Umberto Eco, Buku Digital dan Literasi Membaca

Notification

×

Iklan

Iklan

Umberto Eco, Buku Digital dan Literasi Membaca

Selasa, 21 Desember 2021 | 13:35 WIB Last Updated 2022-09-09T01:42:03Z

Oleh: Pungkit Wijaya,
Esais.

Umberto Eco dalam sebuah wawancara mengatakan bahwa buku cetak tidak bisa disamakan dengan datangnya buku digital (E-book). Buku cetak sudah tua usianya dari buku digital dan yang menarik, Eco memilih untuk membaca buku cetak dibandingkan buku digital. 

Bagi Eco bisa saja berujar seperti itu. Mungkin kita bisa mengamininya atau boleh untuk memilih abai pada pernyataan tersebut.

Tradisi cetak tetap saja tidak bisa tergantikan dengan tradisi digital merujuk pada istilahnya populernya digitalisasi buku. 

Uniknya, buku di sadari atau tidak; sebagai bahan bacaan, esensinya tetap saja harus dibaca. Peletakan tersebut menjadi dasar bagi kita untuk memahami dua tradisi yang kini mulai menjadi pilihan.

Mungkin, bagi sebagian orang, boleh tidak merasa betah membaca buku digital (E-book) sebab sudah terbiasa membaca dalam wujud cetak. 

Contohnya, seorang teman di kampus, dia enggan membaca buku versi digital; katanya lebih baik dia cetak kembali wujud buku digital tersebut kemudian dibacanya. Namun, untuk sebagian orang buku digital memudahkan untuk membaca. Tergantung kebiasaan dan kebutuhan.

Menarik mencermati ketika perusahaan buku cetak kini sudah mulai membuka toko buku online. Terlalu naïf jika kita tidak mengakui bahwa perkembangan zaman sudah berhijrah ke arah digital. Bahkan, segala bentuk realtias sosial sangat terasa peralihannya. Terutama dalam lahan ekonomi.

Digitalisasi gencar menggerus berbagai sendi-sendi kehidupan kita. Kini, bahkan, jasa pemesanan ojek pun bisa dipesan secara online. Digitalisasi itu, tentunya juga menggerus buku-buku cetak dan menggantikannya dengan buku digital (E-book).

Kemajuan zaman selalu menjanjikan kelebihan. Sebab, jika tidak, mustahil ia disebut kemajuan dan mustahil pula ia diterima oleh manusia. Hukum ini berlaku pula bagi E-book yang diprediksi akan menggantikan zaman buku cetak.

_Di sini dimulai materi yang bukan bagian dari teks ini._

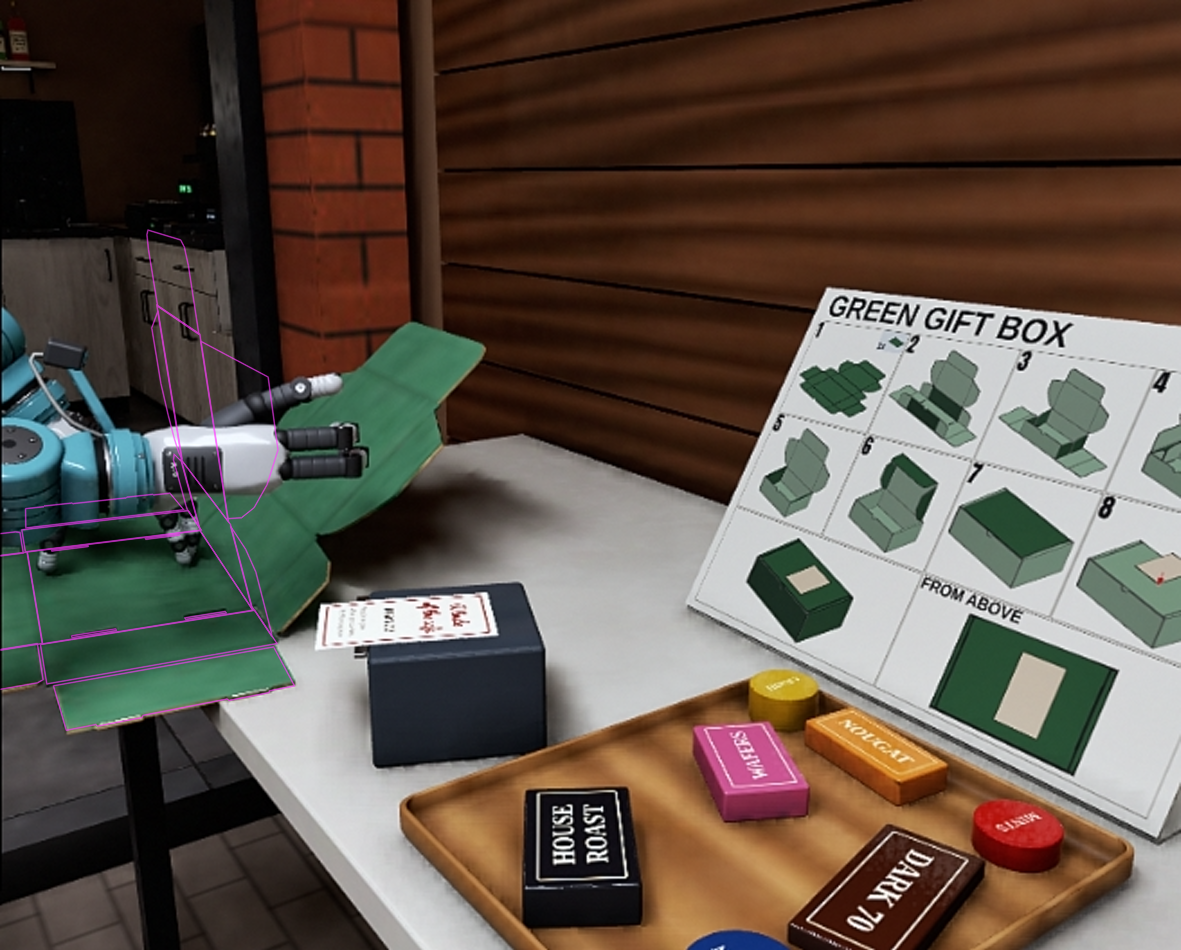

Semenjak proyek Gutenberg, perkembangan digitalisasi buku menjadi lebih cepat. Seperti halnya perkembangan perpustakaan digital. 

Coba kita tengok di Universitas baik di Indonesia maupun diluar negeri sudah menggunggah buku digital secara gratis. Ya, kini buku cetak sudah tersimpan dan berjejer di lemari digital.

Ada lima kelebihan buku digital (E-Book) dibandingkan dengan buku cetak. 

Pertama, E-book dinilai lebih simpel untuk dibawa dan disimpan, ketimbang buku cetak. Kedua, E-book juga tergolong jauh lebih murah ketimbang buku cetak. Ketiga, usia E-book lebih tahan lama dan abadi. Keempat, E-book itu lebih mudah untuk dicari dan didapatkan. Dan, kelima, karena mudah diproduksi, E-book banyak tersedia dalam banyak pilihan bahasa.

Terlepas dari semua perkembangan yang terjadi tersebut, kita bisa membeli buku digital atau buku cetak. Yang jelas, esensinya buku itu harus tetap dibaca. 

Sebagaimana galibnya manusia berpikir, bahwa kegiatan membaca tidak bisa kita tinggalkan -- dalam filsafat Aristoteles disebut dengan esensial dan desensial, yakni buku ialah sebuah bahan bacaan. Ini mengindikasikan mau tak mau, manusia mesti membudayakan kegiatan membaca, baik yang berwujud digital maupun cetak.